24日の政見放送でのボウソナロ大統領(Isac Nóbrega/PR)

 「州知事たちが出した外出自粛措置(クアレンテーナ)を、大統領がひとりでのたうちまわるような形で阻止しようとしている」。新型コロナウイルス(以下コロナ)が猛威を振るいはじめたという大変な時期に、ブラジルでは州知事と大統領が対立するという異様な事態が起きている。
 もともと「ひとつにまとまる」ことがあまり得意でないブラジルだが、今回ばかりは国民の73%がクアレンテーナ実施に賛成している珍しい現象が起き、54%が州知事たちのクアレンテーナ対策に満足している。
 それに対して、ボウソナロ氏の対策は35%の国民しか満足していない。つまり、前者が大幅に上回っている(いずれも3月のダッタフォーリャの調査より)。
 「ボウソナロ氏自身の対策」と言っても、基本的にルイス・エンリケ・マンデッタ保健相に丸投げという印象が強い。
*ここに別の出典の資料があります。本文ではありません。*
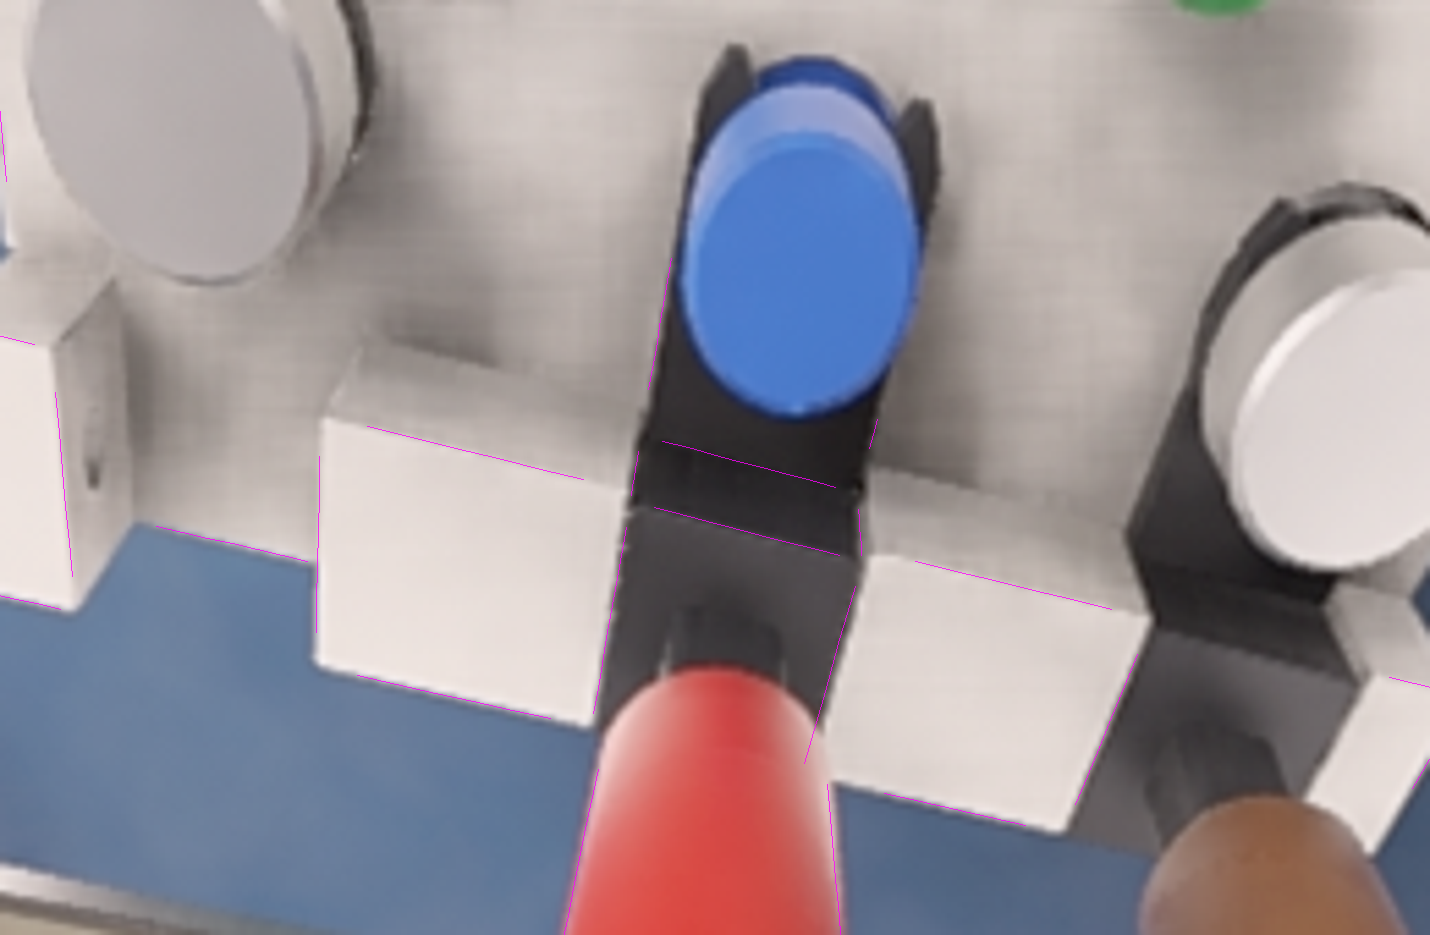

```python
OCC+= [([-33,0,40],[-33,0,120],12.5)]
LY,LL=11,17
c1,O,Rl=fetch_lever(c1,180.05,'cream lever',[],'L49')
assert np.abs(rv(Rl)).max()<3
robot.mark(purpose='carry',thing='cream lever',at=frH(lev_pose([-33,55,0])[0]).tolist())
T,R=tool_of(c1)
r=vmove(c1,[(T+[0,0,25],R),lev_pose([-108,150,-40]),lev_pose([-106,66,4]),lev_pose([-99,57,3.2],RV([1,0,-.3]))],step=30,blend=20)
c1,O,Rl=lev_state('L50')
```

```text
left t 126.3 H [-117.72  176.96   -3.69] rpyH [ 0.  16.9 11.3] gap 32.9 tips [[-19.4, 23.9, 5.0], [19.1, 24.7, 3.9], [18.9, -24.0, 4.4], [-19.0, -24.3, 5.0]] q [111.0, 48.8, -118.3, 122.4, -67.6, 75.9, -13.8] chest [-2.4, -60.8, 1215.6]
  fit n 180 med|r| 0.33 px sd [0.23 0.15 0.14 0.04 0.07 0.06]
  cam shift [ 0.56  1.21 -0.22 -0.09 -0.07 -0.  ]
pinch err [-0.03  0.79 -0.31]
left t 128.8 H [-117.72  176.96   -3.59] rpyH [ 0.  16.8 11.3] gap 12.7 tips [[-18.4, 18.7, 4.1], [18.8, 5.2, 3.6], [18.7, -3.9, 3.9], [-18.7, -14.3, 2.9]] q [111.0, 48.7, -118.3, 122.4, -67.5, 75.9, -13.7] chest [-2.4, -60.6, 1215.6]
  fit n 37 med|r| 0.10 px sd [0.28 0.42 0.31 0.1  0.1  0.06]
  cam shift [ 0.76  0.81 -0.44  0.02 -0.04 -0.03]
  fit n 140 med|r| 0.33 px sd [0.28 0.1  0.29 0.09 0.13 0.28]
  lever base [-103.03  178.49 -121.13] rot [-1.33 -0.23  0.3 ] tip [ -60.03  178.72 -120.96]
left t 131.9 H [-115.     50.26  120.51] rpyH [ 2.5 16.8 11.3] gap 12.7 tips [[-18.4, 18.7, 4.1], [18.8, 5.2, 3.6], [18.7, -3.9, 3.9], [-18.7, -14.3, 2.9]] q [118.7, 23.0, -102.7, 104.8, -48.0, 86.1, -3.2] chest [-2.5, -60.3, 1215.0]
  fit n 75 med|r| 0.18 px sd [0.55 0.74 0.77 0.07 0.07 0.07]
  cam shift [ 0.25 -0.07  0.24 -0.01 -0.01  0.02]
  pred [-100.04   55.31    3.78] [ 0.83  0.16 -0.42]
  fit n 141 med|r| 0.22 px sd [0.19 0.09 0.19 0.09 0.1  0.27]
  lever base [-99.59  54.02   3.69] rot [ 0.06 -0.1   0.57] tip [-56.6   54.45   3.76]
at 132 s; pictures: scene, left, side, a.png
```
「コロナなんてグリピーニャ(軽い風邪)」と言い放っているボウソナロ氏本人の具体的な対策案など何も見えてこない。
 「ブラジルのマスコミや知事たちの騒ぎは大げさだ」。そうボウソナロ氏は主張する。では、それが本当に大げさなものか。諸々のデータで検証してみよう。
 25日現在、全世界においてコロナの罹患者数でブラジルは18位で、死者数で14位。現在、悲惨なまでの流行地帯となっているイタリア、スペイン、米国に比べれば、罹患者も死者もまだ10分の1にも満たない数だ。
 だが、そうした「不幸な先例」というものを先に知っていたからこそ、幸いにもブラジルは対策を打つことができた。
 例えばイタリアでコンテ首相が、同国でのウイルス震源地となったロンバルディア州全土に非常事態宣言を出した8日、同国での罹患者数は7375人で、死者366人。スペインでペドロ・サンチェス首相が同国に対して非常事態宣言を出した時、同国の罹患者数は5232人で死亡者は133人。
 19日に米国でカリフォルニア州が最初の非常事態宣言を出した時の罹患者数は1万2018人で、死者は174人だった。それが今や、いずれも罹患者が5万人を超える事態だ。
 それと比較すると、ジョアン・ドリア・サンパウロ州知事が20日に州非常事態宣言を出した時、ブラジルの罹患者は904人で死者は11人だった。上記3例に比べるとかなり早いタイミングで出していることがわかる。さらに翌21日に問題の州外出自粛令を出した。
 イタリアやスペインの当初のそれよりも厳しい基準ではじまっているが、ブラジルは25日現在で罹患者2555人の死者59人と、かなり苦しんでいる。
 それでも、5日経ってもまだ、現在のワースト3国の非常事態宣言発表時の数字よりはだいぶ少ないのだから、早く手を打った効果は出ていると思う。
 ただ、せっかく、こうやって効果を出して抑制できそうだったものが、大統領が無理矢理に外出自粛を辞めさせようと発言することで、恐れていた悪い例に近づいていかないか。コラム子は今、それを恐れている。
 もちろん、大統領の言う通り、商業活動を止めてしまうことで、経済活動の停滞や失業増加は起こりうることだとは思う。だが、その議論を行うのは、せめて1カ月が過ぎた頃ではないか。